This predicament, our isolation in the West from not only our own history
but the unfolding history of much of the planet, has been given perhaps
its most brutal (and cynical) treatment so far by David Herd, in a poem of
exactly two lines from his book Mandelson!
Mandelson! A Memoir. September 11, 2001
Worked in the morning.
So it’s a surprise to come across a first book of poetry like Here,
Bullet, written not, as are
most first books these days, by a student enrolled in an MFA program or
university professor, but by an infantry sergeant with the 3rd
Stryker Brigade Combat Team in Iraq. For most of his year-long tour, Brian
Turner carried the book’s title poem in a Ziploc bag in his uniform's
left chest pocket.
If a body is what you want,
How does one go about offering critical judgments on a book like this? It
occurs to me that there are two separate discussions that ought to be had:
(1) To consider the oddity of the book’s very existence in our
contemporary literary climate, and (2) To evaluate the success of
Turner’s poems for their artistry—as if they did not come packaged
with an interesting and extremely timely back story. As subject matter for poetry, warfare automatically unites the public and private spheres at points of incredible intensity, linking in a way that is completely direct the results of an individual’s involvement in a social world. Soldiers bear the burden of not only their own characters, but of the characters of their societies, and many of the great human themes—mercy and cruelty, the seductions of power, personal heroism and sacrifice, the fulfillment and degradation of ideals—are all brought to a boil within a microcosm of action. For poetry, this raises a number of risks and opportunities. Any poetry clearly based on a writer’s personal experiences (and not just when those experiences are of war), adopts an aura of authenticity that readers can find coercive. It’s not uncommon to see poets who use “experience” as a cudgel of authority to beat down a reader’s resistance. When it comes to stories or poems about war, or others forms of trauma, there is always a nagging sense that we ought to shut up and just listen to those writers who have, in the vernacular, “been through the shit.” But at the same time, we can’t help but remain on guard against the attempts to self-justify and self-mythologize to which such work is especially prone. And all of this happens before we can even begin evaluating poems on the basis of their technical achievement—to commence weighing and measuring somebody’s extreme real-life crises in a way that some might find (not always unreasonably) inappropriate if not downright indecent.
Without the grounding of personal experience, on
the other hand, a poet can too easily approach a subject like war in the
same manner as a politician: by freely incorporating and excluding—from
a range of options limited only by what the poet thinks he can get away
with—whatever images, references and facts seem expedient to bolster a
desired effect. This critique does not pass final judgment on the quality
of any given poem, but the problem is familiar. Is the story of Iraq, for
instance, best told by the image of a burning Humvee or a purple finger? A
bulldozer turning over a mass grave filled by a dictator or a hooded
figure with electrodes attached to his fingertips?

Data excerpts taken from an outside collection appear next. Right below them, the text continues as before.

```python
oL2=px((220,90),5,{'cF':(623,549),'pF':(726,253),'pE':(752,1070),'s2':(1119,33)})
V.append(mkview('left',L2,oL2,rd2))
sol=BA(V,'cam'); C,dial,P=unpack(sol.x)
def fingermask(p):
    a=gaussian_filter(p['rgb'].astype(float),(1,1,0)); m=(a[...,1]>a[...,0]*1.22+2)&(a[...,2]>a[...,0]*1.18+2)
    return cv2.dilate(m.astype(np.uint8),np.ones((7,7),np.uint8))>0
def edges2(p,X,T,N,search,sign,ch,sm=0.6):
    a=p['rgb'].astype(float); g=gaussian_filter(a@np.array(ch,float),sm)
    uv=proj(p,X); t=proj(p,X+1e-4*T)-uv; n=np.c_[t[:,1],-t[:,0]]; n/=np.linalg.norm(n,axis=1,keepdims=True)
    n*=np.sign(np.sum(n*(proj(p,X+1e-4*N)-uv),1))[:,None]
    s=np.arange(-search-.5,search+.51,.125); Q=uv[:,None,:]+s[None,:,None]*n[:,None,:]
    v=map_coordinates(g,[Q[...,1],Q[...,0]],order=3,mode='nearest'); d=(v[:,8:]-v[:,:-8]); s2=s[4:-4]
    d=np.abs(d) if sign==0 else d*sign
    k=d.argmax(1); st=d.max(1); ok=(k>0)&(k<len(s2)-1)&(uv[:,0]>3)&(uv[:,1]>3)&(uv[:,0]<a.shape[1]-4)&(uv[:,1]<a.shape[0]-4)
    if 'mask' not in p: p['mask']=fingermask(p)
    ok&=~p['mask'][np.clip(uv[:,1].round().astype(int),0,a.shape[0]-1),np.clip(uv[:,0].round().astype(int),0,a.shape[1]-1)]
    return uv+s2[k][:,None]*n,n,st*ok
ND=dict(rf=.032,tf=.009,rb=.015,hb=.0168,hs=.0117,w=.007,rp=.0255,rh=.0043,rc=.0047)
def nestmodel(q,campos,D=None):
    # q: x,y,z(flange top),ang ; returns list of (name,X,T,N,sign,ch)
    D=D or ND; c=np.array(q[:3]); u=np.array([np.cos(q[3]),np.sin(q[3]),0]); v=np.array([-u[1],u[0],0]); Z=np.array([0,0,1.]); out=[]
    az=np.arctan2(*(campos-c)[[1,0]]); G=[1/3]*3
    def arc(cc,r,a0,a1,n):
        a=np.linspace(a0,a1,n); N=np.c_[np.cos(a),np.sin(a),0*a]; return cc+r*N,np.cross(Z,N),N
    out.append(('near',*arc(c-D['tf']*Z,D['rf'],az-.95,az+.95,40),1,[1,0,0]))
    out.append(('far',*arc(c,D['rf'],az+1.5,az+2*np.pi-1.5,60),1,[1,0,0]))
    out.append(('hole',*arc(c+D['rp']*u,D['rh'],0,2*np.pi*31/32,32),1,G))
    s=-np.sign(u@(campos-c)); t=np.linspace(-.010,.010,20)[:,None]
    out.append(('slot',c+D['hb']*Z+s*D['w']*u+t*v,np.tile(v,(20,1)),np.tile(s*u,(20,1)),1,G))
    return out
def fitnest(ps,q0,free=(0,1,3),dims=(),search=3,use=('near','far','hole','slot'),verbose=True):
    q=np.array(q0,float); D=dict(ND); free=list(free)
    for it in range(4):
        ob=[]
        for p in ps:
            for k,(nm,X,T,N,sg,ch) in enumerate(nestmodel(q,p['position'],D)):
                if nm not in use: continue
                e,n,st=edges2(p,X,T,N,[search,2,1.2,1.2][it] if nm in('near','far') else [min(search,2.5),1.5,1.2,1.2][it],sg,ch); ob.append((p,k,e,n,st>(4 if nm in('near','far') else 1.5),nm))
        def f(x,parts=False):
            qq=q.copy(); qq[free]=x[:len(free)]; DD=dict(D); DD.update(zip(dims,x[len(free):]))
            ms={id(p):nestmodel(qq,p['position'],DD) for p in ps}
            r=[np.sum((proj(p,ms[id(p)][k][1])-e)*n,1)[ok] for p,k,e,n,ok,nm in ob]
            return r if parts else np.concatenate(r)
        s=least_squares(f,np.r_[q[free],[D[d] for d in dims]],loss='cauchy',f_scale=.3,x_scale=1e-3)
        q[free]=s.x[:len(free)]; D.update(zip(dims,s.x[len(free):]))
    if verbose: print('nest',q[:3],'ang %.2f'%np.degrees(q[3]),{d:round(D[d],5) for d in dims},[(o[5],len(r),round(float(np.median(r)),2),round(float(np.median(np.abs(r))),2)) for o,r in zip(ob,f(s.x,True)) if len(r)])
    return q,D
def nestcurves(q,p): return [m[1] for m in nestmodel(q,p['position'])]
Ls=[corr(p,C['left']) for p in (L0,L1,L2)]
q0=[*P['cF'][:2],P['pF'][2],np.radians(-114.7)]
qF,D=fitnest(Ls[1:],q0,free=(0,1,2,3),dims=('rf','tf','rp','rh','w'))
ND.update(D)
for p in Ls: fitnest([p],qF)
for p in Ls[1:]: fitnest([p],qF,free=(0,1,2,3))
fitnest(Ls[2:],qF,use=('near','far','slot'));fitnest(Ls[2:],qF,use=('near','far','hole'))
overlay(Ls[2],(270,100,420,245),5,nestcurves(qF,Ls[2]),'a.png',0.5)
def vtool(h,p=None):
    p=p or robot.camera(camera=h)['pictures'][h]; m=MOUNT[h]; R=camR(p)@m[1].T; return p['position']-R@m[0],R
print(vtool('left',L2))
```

If war poetry based on personal experiences can also suffer from such
selectivity, it’s at least forced to draw from a narrowed range of
references and come by its subjectivity openly, announcing itself through
the filter of an involved speaker, one who unlike a propagandist can be
sympathized with and scrutinized (and even doubted) in the same ways we
can scrutinize and sympathize with some guy telling us his stories over a
beer at the local bar. So long as we don’t feel that the poet is abusing
or making excessive demands on our deference (talking down to us), the
nature of the transaction between poet and reader can be one that
inherently acknowledges—and even makes use of—the inevitable
fallibility involved in attempting to understand our lives. Turner, it turns out, is a poet of surprising discretion and reserve—anticipating, no doubt, the way in which a book on his topic would be received. For the timeliness of its first-hand account of a subject of immense public interest, Here, Bullet needn’t have been any good at all to generate the kind of interest it has (respectful notices in the New York Times and The New Yorker, interviews on PBS and NPR, and an Amazon sales ranking that exceeds as of this writing even the newest book by Billy Collins). Without jeopardizing its reception, Turner’s poetry, as poetry, could have gotten away with being pretty awful. Fortunately, it has plenty going for it. Anyone hoping that the book might provide fodder for either side of our nation’s political slug-fest over Iraq will likely come away disappointed, which doesn’t mean that Turner has failed to consider the broader moral and intellectual dimensions of the conflict but that he has tried to consider them on a more intimate level. Many of the more successful poems in Here, Bullet deal with Turner’s struggle to understand his experiences through the uncertain field of vision afforded him as a soldier. Several of his poems approach this predicament literally, describing how Iraqi landscapes and citizens are transformed through a rifle scope or binoculars. At the same time the range of his vision narrows, its intensity grows. With a 40x60mm spotting scope I traverse the Halabjah skyline, scanning rooftops two thousand meters out to find a woman in sparkling green, standing among antennas and satellite dishes, hanging laundry on an invisible line. She is dressing the dead, clothing them as they wait in silence, the pigeons circling as fumestacks billow a noxious back smoke. She is welcoming them back to the dry earth, giving them dresses in tangerine and teal, woven cotton shirts dyed blue. She waits for them to lean forward into the breeze, for the wind’s breath to return the bodies they once had, women with breasts swollen by milk, men with shepherd-thin bodies, children running hard into the horizon’s curving lens.
("In the Leupold
Scope")
This approach is used in a number of other poems, so many that it appears
to be the book’s signature device, suggesting (though Turner doesn’t
explicitly make this point) that modern warfare places soldiers at a
physical and psychological remove from events that is at least somewhat
analogous to that of civilians. In “Observation Post #798,” Turner
describes his actions as a soldier in nearly voyeuristic terms:
It’s over a hundred degrees, even at dusk.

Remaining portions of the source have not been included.